Meterse a un ataúd

Por alguna extraña razón que algunos considerarán patológica he estado varias veces adentro de ellos. Supongo que escuché demasiado la historia de Bela Lugosi que enloqueció con su personaje de Drácula y dormía en un ataúd, al igual que Max Schreck, el actor que dio vida a Nosferatu en la película alemana de 1922.

Evidentemente no eran los ataúdes el motivo de mi obsesión, sino quizás experimentar, saber, comprender qué se siente estar muerto. Vivir la muerte: un oxímoron ancestral, absurdo, imposible, pero latente en las atormentadas almas de quienes vivimos.

La primera vez que lo hice fue estando en la universidad, escribí una canción que se llamaba Polvo y le hicimos un video en el taller de cine. En una toma salía cantando dentro de un ataúd que nos prestaron en una funeraria. El ataúd se atoró y me tuve que quedar ahí más de una hora esperando que lo pudieran abrir. No está de más decir que no fue una experiencia agradable.

En otra ocasión hice un reportaje sobre lo que costaba morirse en México y en Gayosso me metí a un ataúd barato y a uno caro. Debo decir que los dos son igual de incómodos.
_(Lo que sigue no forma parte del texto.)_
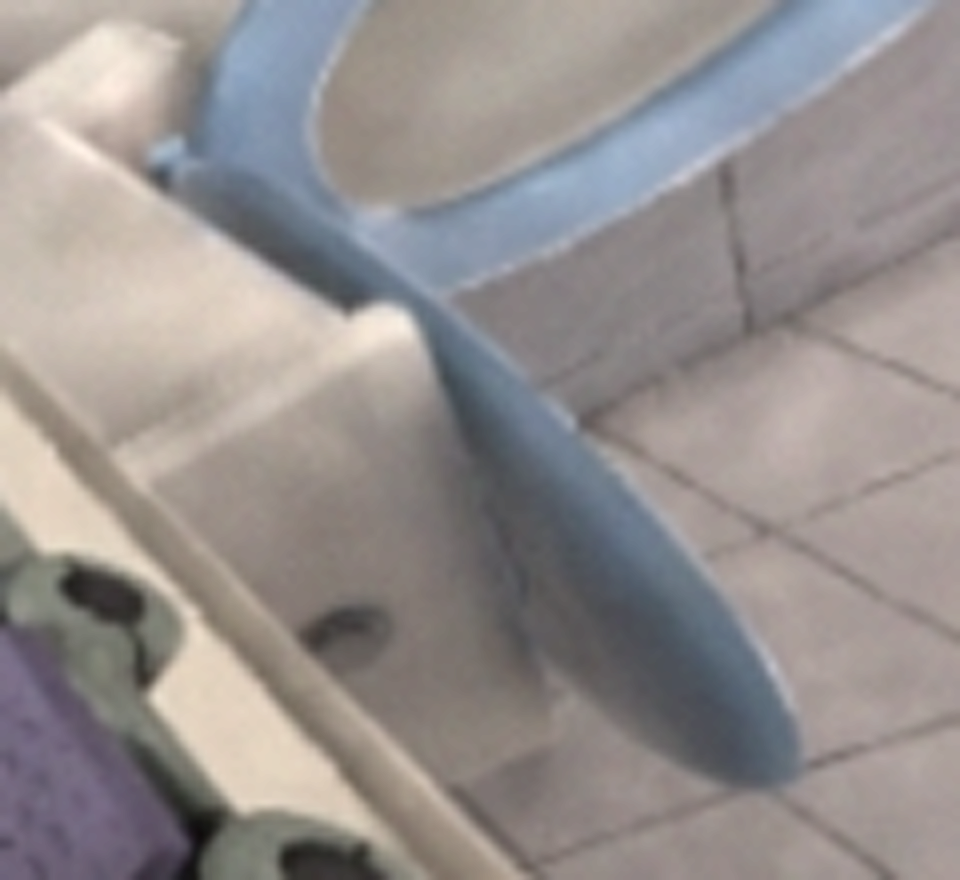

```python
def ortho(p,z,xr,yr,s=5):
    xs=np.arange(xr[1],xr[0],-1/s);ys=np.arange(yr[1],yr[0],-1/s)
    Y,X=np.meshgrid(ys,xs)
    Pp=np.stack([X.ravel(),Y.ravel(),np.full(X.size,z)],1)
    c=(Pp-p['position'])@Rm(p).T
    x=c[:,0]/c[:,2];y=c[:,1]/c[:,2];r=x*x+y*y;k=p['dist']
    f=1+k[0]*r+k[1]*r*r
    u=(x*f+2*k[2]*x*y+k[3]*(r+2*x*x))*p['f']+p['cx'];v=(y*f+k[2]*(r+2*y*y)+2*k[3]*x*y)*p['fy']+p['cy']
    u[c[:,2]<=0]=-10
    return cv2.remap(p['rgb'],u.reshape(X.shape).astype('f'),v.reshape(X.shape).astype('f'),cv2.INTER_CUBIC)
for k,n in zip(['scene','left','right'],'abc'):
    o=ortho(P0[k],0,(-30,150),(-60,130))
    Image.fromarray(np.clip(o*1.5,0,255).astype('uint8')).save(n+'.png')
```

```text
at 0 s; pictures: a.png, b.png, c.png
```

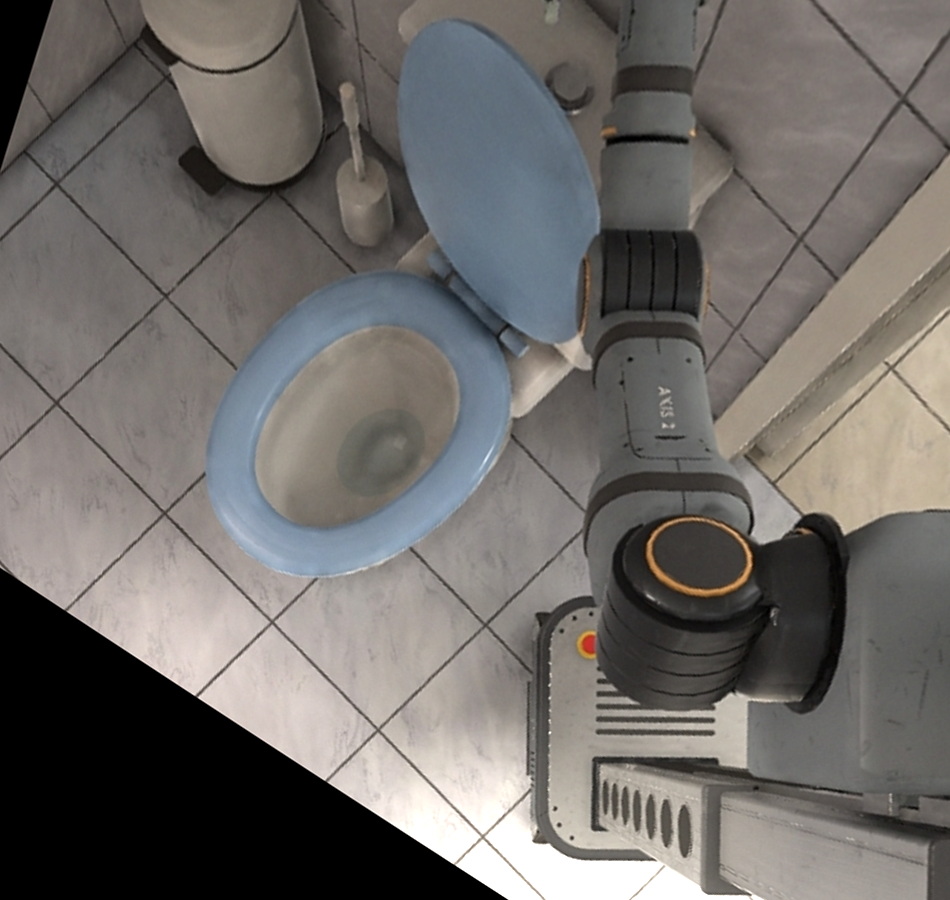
Y no creo que nada más porque uno esté muerto deba padecer semejante incomodidad y apretujamiento. El ataúd que en ese entonces costaba algo así como un millón de pesos era tan infame por dentro como el más económico de todos.
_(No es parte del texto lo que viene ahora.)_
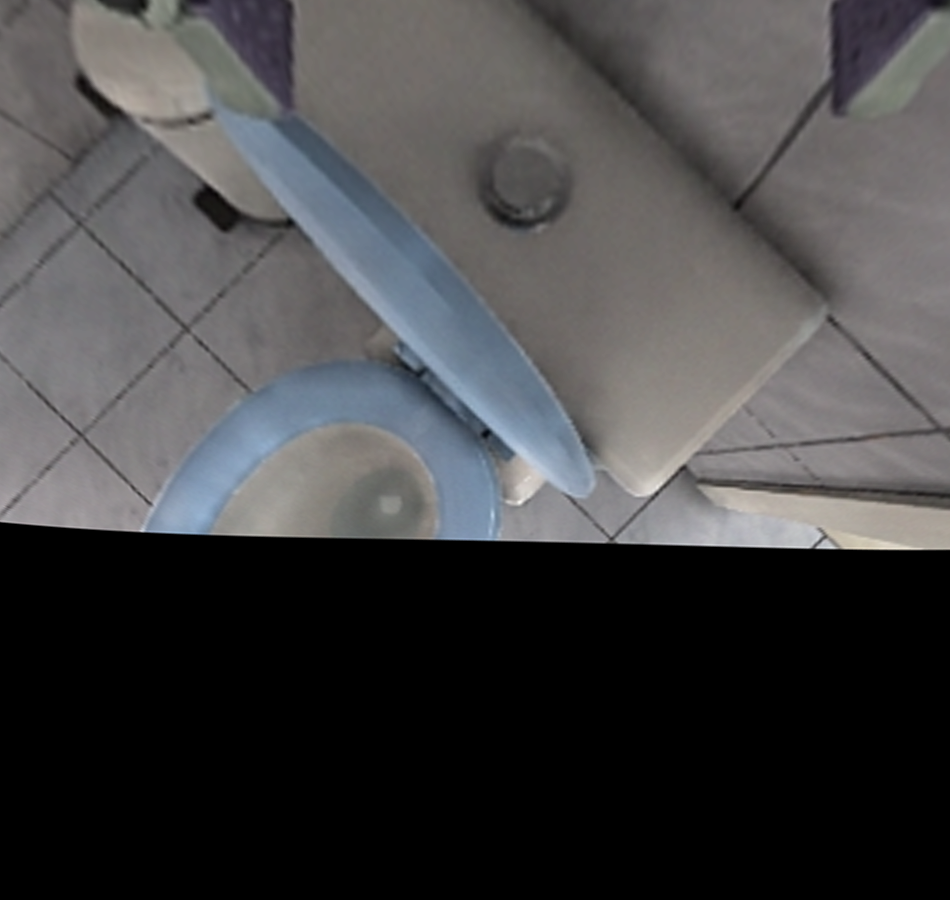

Debo decir que me fue imposible probar la comodidad de una urna para cenizas por obvias razones, pero tampoco me seduce la idea de pasar la eternidad en algo más parecido a un departamento del Infonavit que a un digno cenotafio.

Mi obsesión por la muerte no acabó ahí. Años después hice una serie de reportajes sobre el entonces llamado Servicio Médico Forense (ahora Instituto de Ciencias Forenses). Recuerdo -¡cómo olvidarlo!- que me acompañaba el gran camarógrafo Jorge Pliego, quien falleció hace algunas semanas. El querido Jorge y yo fuimos testigos azorados de varias autopsias; a un bebé que se ahogó en una cubeta de agua, a un niño de 10 años que se ahorcó con el cable de la plancha porque su hermana no le dio 10 pesos, a un indigente atropellado. Abrimos las gavetas donde se encontraban los cadáveres que nadie reclama, cadáveres calcinados, o pedazos humanos, vimos el cuerpo intacto de una hermosa adolescente que se desnucó al caer de la moto con su novio y el escalofriante procedimiento mediante el cual un joven apodado El Bebesaurio desprendía la piel del cráneo de los cadáveres, para luego serrucharlos, abrirlos y sacar los cerebros que tomaba cuidadosamente con sus manos toscas para entregarlos al médico.

Eran otros tiempos. A la muerte había que ir a buscarla para preguntarle cosas. No estaba todo el tiempo ahí como ahora, recordándonos a cada momento la insidiosa fragilidad de nuestras vidas. Hasta parecía que se reía con nosotros, o tal vez sólo se reía de nosotros y nunca supimos interpretar bien su gesto.

Antes celebrábamos a la muerte un par de días al año. Hoy la tememos y padecemos a diario. Su sonrisa catrinesca se ha vuelto una mueca de horror lacerante. Ya no tengo que meterme a ataúdes ni ir al forense para sentirla cerca. De hecho, ya no la busco, me he resignado finalmente a que sea ella la que me encuentre. Por eso, siempre que salgo de casa, salgo con mi calaca puesta, por si acaso se llega a ofrecer.